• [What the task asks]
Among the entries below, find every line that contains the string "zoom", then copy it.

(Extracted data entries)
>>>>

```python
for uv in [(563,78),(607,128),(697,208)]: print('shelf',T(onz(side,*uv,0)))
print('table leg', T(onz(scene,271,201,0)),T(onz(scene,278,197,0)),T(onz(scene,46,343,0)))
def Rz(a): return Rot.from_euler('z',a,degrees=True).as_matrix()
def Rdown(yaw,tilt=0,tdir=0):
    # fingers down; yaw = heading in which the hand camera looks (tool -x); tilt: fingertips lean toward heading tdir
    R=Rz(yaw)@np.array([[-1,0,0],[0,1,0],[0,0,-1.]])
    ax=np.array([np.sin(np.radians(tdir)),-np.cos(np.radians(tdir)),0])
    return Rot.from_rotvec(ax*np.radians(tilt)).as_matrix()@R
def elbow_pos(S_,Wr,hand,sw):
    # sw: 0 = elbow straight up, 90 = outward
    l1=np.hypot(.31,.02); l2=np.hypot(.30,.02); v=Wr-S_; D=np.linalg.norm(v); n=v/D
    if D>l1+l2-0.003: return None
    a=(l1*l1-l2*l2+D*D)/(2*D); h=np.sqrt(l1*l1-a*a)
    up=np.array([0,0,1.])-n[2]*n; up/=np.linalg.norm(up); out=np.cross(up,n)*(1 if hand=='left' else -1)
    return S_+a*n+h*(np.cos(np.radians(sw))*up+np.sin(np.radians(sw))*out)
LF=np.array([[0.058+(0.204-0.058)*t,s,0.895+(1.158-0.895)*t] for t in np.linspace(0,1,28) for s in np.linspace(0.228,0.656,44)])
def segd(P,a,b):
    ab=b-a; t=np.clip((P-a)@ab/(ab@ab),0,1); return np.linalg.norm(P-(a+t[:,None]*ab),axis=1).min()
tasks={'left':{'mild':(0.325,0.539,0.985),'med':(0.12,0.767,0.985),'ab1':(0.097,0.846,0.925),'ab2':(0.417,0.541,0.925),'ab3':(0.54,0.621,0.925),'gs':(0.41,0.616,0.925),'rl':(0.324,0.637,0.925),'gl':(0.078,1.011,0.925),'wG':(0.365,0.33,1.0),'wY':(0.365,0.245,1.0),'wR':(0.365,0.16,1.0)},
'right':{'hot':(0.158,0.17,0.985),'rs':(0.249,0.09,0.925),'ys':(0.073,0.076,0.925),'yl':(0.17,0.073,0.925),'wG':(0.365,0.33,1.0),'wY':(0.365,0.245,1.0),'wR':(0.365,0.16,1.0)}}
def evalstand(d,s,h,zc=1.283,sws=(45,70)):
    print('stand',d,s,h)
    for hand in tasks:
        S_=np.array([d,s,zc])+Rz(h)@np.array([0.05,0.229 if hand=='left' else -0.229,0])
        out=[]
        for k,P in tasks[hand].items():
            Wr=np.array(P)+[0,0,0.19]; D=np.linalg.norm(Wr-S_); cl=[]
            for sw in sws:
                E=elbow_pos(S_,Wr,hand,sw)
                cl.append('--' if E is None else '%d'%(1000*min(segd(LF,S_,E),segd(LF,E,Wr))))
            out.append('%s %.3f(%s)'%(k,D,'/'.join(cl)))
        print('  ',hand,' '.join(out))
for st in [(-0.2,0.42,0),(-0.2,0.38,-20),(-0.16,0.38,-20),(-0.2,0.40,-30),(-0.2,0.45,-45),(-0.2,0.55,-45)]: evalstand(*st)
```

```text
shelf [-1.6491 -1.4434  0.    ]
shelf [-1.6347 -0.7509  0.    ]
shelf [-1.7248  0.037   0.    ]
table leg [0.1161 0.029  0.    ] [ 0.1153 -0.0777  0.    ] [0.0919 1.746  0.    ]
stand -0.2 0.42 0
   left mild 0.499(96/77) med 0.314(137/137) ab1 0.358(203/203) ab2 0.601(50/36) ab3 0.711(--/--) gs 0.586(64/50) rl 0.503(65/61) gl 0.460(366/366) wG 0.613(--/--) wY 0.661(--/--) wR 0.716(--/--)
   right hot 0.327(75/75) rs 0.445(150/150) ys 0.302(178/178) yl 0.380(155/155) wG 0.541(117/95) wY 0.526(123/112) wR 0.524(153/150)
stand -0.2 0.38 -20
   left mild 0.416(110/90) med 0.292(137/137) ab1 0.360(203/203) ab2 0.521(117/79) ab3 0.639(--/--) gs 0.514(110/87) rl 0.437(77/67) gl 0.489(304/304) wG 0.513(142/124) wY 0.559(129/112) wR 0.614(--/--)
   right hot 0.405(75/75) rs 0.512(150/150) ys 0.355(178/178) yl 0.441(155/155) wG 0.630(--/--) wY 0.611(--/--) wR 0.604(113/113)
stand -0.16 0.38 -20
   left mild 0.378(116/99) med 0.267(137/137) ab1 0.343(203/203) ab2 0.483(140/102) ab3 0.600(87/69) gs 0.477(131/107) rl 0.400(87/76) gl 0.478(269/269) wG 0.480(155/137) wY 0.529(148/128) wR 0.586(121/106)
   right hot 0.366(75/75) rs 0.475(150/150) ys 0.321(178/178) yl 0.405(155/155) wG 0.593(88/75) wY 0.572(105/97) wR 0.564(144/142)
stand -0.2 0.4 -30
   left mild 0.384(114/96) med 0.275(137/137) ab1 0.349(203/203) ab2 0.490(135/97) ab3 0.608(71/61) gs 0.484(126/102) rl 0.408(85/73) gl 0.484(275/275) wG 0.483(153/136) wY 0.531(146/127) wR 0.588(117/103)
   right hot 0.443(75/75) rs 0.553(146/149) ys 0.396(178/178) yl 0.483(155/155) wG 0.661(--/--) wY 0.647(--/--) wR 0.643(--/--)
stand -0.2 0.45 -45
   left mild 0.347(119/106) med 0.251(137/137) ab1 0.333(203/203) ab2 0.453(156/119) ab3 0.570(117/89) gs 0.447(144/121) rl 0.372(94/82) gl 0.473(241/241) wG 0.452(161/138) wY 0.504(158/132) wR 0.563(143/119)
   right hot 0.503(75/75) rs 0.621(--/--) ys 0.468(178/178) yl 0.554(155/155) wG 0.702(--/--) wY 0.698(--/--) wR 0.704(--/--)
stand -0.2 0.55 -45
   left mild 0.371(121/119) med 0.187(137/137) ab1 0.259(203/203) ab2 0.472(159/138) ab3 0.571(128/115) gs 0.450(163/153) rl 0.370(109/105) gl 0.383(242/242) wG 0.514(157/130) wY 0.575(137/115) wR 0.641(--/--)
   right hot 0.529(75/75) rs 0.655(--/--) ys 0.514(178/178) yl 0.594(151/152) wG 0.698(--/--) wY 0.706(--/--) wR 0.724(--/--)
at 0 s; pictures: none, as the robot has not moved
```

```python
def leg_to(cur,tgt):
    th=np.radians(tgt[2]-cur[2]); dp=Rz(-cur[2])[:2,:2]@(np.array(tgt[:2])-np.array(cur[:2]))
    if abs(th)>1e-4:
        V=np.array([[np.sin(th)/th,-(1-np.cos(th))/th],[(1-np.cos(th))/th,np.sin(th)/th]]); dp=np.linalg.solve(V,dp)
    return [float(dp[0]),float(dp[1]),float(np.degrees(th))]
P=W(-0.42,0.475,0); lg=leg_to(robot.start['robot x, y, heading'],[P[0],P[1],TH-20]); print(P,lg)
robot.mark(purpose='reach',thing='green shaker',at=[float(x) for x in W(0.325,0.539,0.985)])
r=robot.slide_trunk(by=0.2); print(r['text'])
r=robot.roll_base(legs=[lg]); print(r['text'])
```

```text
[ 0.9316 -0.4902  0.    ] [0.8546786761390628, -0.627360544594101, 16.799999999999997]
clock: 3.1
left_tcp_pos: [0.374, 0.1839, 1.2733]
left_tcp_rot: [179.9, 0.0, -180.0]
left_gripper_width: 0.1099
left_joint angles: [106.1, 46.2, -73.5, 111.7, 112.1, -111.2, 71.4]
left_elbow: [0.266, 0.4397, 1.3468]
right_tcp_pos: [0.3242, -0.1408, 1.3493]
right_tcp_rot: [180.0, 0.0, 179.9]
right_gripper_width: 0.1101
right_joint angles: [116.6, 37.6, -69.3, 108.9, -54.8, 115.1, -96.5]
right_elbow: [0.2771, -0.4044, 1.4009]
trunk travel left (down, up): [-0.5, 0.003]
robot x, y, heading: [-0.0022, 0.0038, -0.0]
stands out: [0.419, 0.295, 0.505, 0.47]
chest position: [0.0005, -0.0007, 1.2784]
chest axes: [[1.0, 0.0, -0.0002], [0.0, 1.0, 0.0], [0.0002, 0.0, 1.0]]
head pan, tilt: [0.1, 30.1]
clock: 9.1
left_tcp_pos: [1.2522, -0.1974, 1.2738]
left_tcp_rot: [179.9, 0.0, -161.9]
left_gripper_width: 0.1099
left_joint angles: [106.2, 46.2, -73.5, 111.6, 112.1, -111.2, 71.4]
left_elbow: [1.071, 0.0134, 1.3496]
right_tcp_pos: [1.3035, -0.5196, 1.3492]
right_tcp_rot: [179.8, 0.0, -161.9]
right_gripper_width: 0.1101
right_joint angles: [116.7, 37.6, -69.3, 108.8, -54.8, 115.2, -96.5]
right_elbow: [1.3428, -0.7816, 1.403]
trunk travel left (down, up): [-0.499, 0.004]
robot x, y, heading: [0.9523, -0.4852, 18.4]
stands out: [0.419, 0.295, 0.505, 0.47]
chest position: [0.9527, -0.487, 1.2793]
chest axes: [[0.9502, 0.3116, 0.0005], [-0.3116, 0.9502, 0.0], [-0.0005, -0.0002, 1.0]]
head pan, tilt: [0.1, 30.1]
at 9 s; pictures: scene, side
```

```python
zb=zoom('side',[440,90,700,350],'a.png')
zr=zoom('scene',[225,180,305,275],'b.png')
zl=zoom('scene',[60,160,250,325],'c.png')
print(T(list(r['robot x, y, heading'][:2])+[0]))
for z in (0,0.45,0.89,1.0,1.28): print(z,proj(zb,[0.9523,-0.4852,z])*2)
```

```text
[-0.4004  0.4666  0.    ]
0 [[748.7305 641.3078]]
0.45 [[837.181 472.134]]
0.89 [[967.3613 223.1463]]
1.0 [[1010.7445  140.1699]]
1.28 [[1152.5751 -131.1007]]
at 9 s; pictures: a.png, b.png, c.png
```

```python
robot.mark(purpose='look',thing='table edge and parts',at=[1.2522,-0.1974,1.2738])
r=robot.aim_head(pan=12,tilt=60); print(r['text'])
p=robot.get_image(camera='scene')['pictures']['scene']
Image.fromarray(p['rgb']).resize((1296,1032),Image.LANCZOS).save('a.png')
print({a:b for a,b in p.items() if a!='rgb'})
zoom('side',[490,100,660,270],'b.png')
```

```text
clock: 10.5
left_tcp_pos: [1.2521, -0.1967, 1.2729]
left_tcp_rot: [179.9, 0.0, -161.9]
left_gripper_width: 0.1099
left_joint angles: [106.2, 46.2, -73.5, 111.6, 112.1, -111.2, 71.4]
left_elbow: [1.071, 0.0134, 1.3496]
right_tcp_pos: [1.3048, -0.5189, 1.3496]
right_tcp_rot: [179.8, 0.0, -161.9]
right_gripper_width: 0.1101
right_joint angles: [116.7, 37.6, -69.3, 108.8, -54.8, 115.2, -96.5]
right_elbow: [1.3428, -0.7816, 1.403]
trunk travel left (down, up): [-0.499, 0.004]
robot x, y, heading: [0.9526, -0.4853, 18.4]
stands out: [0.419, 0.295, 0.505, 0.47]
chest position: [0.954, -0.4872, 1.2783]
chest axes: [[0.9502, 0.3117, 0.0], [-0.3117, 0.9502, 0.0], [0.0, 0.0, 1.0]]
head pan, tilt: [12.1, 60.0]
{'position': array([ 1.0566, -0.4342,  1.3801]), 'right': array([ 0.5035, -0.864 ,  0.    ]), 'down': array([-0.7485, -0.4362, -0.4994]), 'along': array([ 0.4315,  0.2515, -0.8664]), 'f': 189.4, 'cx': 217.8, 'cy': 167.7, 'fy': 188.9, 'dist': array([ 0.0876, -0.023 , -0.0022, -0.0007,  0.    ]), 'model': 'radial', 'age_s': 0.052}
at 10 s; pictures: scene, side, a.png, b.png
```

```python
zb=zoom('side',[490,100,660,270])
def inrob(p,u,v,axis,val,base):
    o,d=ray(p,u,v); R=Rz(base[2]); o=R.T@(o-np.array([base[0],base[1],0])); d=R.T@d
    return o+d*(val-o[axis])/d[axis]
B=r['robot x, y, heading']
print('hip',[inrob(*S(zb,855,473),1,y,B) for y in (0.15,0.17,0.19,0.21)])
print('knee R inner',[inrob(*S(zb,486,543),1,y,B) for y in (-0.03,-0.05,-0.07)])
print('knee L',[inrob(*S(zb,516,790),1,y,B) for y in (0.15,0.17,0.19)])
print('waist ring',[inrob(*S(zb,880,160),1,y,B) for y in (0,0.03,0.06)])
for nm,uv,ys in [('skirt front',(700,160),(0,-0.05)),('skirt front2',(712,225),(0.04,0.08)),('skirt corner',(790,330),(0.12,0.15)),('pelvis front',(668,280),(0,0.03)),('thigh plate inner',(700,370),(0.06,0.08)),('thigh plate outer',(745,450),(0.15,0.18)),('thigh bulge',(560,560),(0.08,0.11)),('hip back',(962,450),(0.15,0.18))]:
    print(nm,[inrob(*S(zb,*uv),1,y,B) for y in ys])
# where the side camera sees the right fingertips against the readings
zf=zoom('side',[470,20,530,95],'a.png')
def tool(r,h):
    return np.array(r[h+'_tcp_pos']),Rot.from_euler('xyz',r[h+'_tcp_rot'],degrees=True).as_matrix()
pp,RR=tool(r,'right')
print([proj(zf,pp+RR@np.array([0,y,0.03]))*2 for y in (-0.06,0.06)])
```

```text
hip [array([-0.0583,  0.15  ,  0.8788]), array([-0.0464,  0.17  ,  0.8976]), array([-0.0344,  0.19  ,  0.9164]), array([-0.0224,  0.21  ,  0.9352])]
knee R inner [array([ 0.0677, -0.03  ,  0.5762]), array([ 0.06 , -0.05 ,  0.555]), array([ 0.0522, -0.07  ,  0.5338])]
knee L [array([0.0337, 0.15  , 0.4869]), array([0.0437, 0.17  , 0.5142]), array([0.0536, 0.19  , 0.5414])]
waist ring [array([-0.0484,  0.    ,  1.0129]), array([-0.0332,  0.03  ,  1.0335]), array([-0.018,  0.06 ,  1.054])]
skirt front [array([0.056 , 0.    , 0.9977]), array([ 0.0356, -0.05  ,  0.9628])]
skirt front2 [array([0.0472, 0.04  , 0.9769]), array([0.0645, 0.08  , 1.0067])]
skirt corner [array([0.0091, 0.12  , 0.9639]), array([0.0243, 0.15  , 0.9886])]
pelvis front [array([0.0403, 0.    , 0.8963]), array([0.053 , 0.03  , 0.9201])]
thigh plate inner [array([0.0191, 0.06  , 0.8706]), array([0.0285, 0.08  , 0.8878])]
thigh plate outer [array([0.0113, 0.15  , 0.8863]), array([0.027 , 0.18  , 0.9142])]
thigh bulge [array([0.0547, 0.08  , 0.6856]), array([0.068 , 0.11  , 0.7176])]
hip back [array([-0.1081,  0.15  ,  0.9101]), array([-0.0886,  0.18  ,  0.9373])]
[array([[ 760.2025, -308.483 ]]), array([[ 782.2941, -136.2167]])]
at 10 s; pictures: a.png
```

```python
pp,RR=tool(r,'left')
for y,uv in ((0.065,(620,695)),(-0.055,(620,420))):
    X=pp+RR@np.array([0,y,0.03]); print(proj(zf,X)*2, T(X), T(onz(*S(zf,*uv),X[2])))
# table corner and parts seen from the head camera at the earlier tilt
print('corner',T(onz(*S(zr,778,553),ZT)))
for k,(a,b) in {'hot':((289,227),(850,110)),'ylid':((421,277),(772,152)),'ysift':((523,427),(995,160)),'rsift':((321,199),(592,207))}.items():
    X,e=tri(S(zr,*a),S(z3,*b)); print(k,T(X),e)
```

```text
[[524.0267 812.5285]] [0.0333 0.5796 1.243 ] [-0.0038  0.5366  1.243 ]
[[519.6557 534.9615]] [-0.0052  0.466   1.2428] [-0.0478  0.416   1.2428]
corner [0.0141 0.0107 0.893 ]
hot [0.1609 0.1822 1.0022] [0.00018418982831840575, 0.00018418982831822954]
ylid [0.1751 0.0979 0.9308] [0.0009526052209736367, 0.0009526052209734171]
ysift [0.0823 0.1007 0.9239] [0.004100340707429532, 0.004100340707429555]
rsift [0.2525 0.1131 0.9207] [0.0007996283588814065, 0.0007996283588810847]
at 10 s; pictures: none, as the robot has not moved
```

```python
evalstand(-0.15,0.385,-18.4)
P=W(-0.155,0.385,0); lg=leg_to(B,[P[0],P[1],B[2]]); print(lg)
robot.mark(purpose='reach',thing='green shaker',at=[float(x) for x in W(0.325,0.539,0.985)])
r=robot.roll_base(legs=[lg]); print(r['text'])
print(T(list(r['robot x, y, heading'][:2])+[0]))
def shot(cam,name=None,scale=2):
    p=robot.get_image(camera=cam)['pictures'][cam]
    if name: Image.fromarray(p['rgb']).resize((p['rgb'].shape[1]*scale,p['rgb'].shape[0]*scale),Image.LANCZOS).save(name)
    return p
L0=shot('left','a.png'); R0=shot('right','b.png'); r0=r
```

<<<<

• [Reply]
zb=zoom('side',[440,90,700,350],'a.png')
zr=zoom('scene',[225,180,305,275],'b.png')
zl=zoom('scene',[60,160,250,325],'c.png')
zoom('side',[490,100,660,270],'b.png')
zb=zoom('side',[490,100,660,270])
zf=zoom('side',[470,20,530,95],'a.png')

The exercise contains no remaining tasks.